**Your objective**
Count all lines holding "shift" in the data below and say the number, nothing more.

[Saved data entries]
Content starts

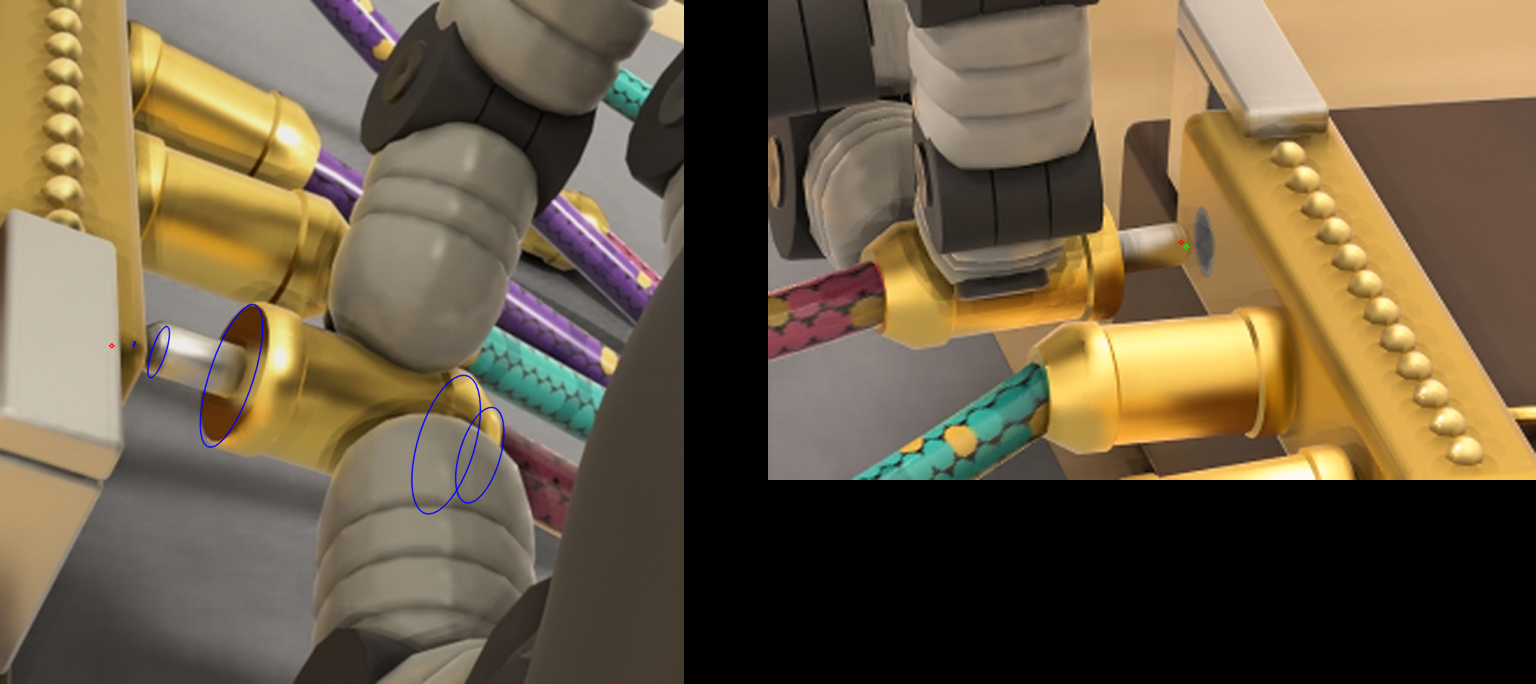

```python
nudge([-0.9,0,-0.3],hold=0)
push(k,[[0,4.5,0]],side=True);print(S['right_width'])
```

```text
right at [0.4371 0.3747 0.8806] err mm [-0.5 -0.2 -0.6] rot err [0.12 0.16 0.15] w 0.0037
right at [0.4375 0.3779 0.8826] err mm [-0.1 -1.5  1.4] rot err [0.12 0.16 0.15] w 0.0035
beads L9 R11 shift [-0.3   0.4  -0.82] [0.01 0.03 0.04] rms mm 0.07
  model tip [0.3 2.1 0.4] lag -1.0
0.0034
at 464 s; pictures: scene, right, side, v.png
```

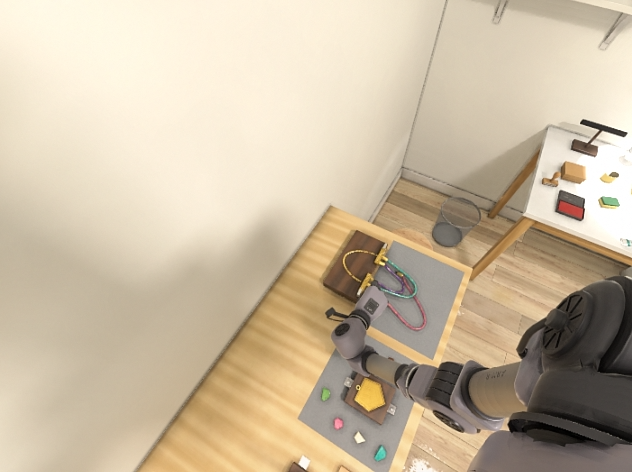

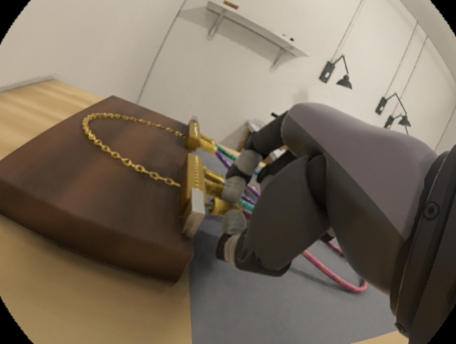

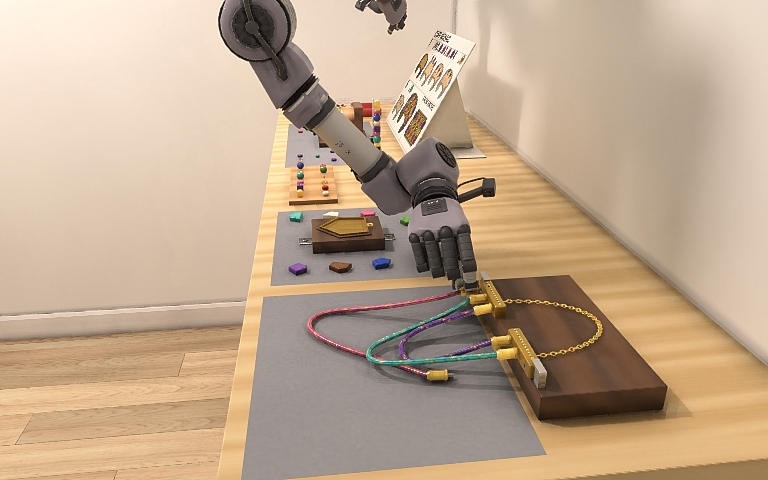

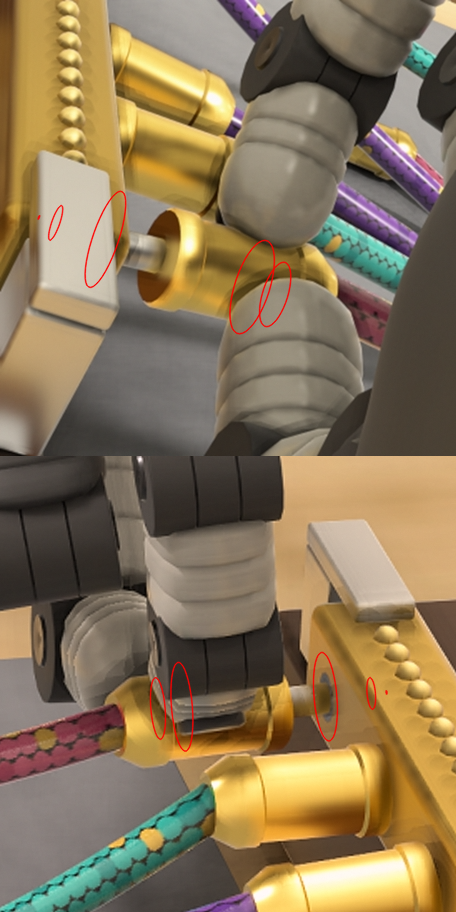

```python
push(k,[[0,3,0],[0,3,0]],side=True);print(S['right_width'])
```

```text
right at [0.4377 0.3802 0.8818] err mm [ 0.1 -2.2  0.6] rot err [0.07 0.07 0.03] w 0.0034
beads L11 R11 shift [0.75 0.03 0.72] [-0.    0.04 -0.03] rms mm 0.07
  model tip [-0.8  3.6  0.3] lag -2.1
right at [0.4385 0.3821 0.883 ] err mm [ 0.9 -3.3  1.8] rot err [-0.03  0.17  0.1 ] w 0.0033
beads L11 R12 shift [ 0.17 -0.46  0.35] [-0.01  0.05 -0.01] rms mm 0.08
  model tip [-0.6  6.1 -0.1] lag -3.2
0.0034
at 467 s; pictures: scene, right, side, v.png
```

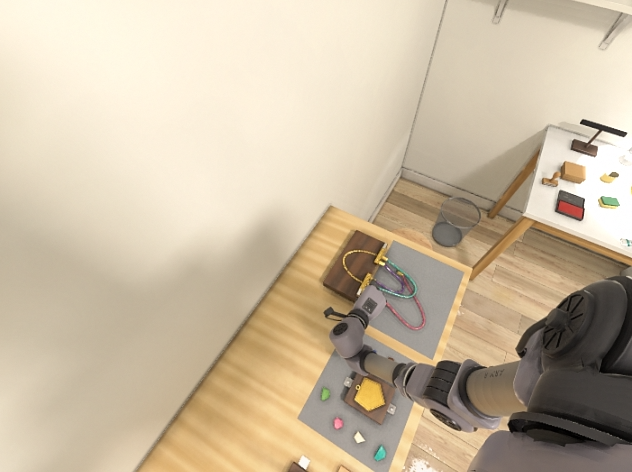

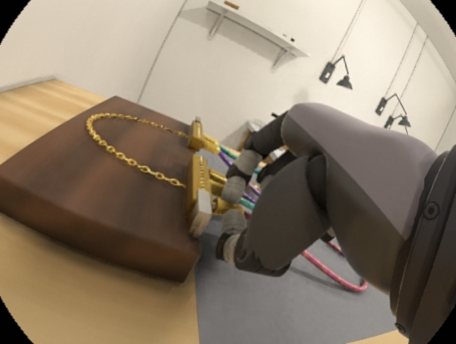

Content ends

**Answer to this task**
3